Quali sono i sintomi più frequenti che riscontrate in una persona contagiata da coronavirus.

“Dipende. Ci sono casi in cui il virus non è molto aggressivo e quindi tutto si riduce ad un semplice raffreddore e situazioni in cui invece la situazione si evolve ed aggrava in pochissimi giorni, quindi interveniamo intubando i pazienti per aiutarli a respirare. Questo virus è silenzioso: sta in incubazione 14 giorni, quindi in quei 14 giorni non si è coscienti di essere portatori del virus e si possono contagiare tante persone. Poi iniziano ad emergere i primi sintomi. Alcuni pazienti arrivano qui e lamentano febbre alta, che non scende sotto i 37.5 neanche con la tachipirina, difficoltà respiratorie e tosse, ma è una tosse diversa dal solito. I polmoni si riempiono di acqua e quando i pazienti tossiscono è come se stessero tossendo in mezzo all’acqua. Alcuni pazienti hanno lamentato anche rossore e bruciore agli occhi sviluppando congiuntivite.
Ovviamente la gravità della malattia dipende dal sistema di anticorpi sviluppato dai singoli contagiati, ecco perché alcune persone, anche più giovani, sviluppano la malattia in forma più aggressiva senza avere delle patologie pregresse. È chiaro che è più facile che ciò accada nei pazienti con patologie pregresse o negli anziani”.

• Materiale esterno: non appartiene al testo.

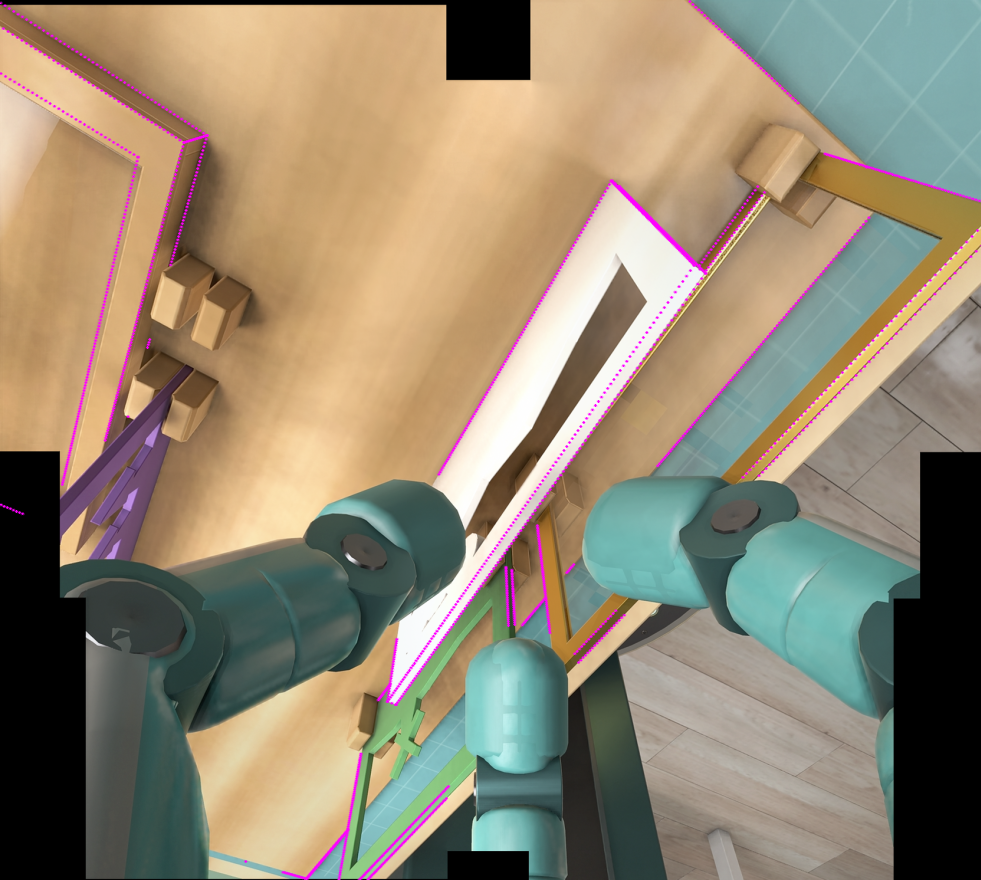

Nadia, quando pensate che possa essere raggiunto il picco della Pandemia.

“In Lombardia il picco è atteso in questi giorni, qui in Piemonte probabilmente nel fine settimana. In Sicilia non saprei dirlo, sono tanti i fattori da tenere in considerazione ad esempio gli esodi verso il sud. Più o meno tra 14 giorni si potrà dire se le misure adottate hanno dato gli effetti sperati. Comunque il Presidente Musumeci, penso, abbia fatto bene a chiudere tutto, forse si poteva fare pure prima ma credo si sia fatto affidamento più sul buon senso delle persone.
Noi qui siamo relativamente fortunati, ci sono anche i privati che stanno bene economicamente che stanno contribuendo, facendo delle donazioni alla sanità; in Sicilia, la situazione è molto diversa, non è semplice che si verifichi questa possibilità”.

Nadia qual è il tuo timore più grande legato all’esperienza della pandemia di Coronavirus.

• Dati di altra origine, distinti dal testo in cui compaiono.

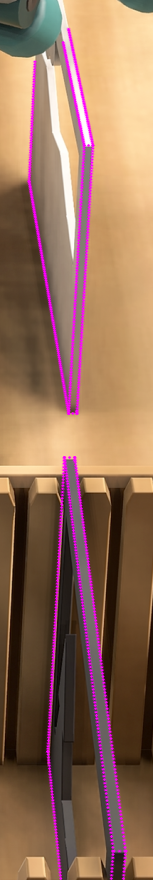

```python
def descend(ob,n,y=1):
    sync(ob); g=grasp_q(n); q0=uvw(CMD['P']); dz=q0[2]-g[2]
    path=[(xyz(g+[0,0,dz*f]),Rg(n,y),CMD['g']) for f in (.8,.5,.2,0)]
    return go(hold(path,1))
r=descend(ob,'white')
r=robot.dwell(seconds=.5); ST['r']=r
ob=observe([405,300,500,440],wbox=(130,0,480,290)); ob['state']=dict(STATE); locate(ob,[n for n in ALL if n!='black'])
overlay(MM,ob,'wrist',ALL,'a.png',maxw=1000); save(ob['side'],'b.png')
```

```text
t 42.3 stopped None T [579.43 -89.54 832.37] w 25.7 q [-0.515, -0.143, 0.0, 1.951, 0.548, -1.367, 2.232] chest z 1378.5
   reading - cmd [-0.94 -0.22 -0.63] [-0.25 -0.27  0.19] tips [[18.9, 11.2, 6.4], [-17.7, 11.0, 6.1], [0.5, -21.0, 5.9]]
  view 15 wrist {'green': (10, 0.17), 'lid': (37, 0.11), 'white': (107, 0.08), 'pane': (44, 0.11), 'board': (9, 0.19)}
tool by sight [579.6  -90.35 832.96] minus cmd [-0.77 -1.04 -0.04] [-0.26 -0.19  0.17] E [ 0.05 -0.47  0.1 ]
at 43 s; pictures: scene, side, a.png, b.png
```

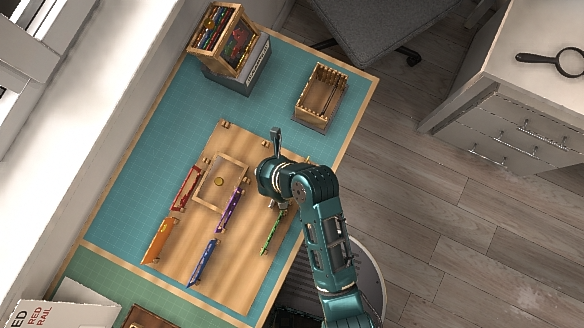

“Il mio timore è che ci si possa abituare a non avere o sentire più il contatto umano. Dopo la fine dell’emergenza, in un modo o nell’altro, nulla sarà come prima”.

Ti va di chiudere questa testimonianza, con un consiglio o un monito ai siciliani.

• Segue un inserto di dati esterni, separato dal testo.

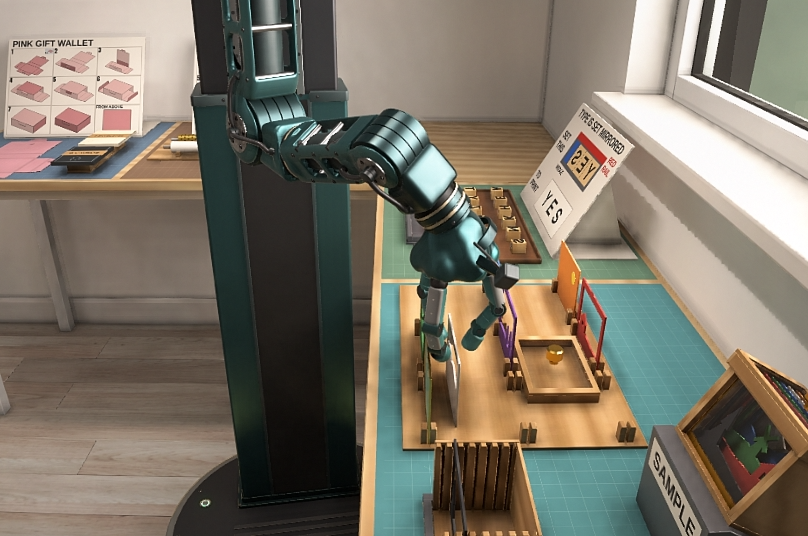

“Occorre non sottovalutare la possibilità di contrarre il virus. Nessuno può dirsi al sicuro. È necessario rispettare le regole quindi oltre a restare a casa ed uscire solo per lo stretto necessario, lavarsi spesso le mani, tenersi a distanza dagli altri. Consiglio anche di igenizzare casa con amuchina o candeggina e soprattutto lasciare le scarpe fuori dalla porta di casa. In questo momento bisogna essere rigorosi e seri”.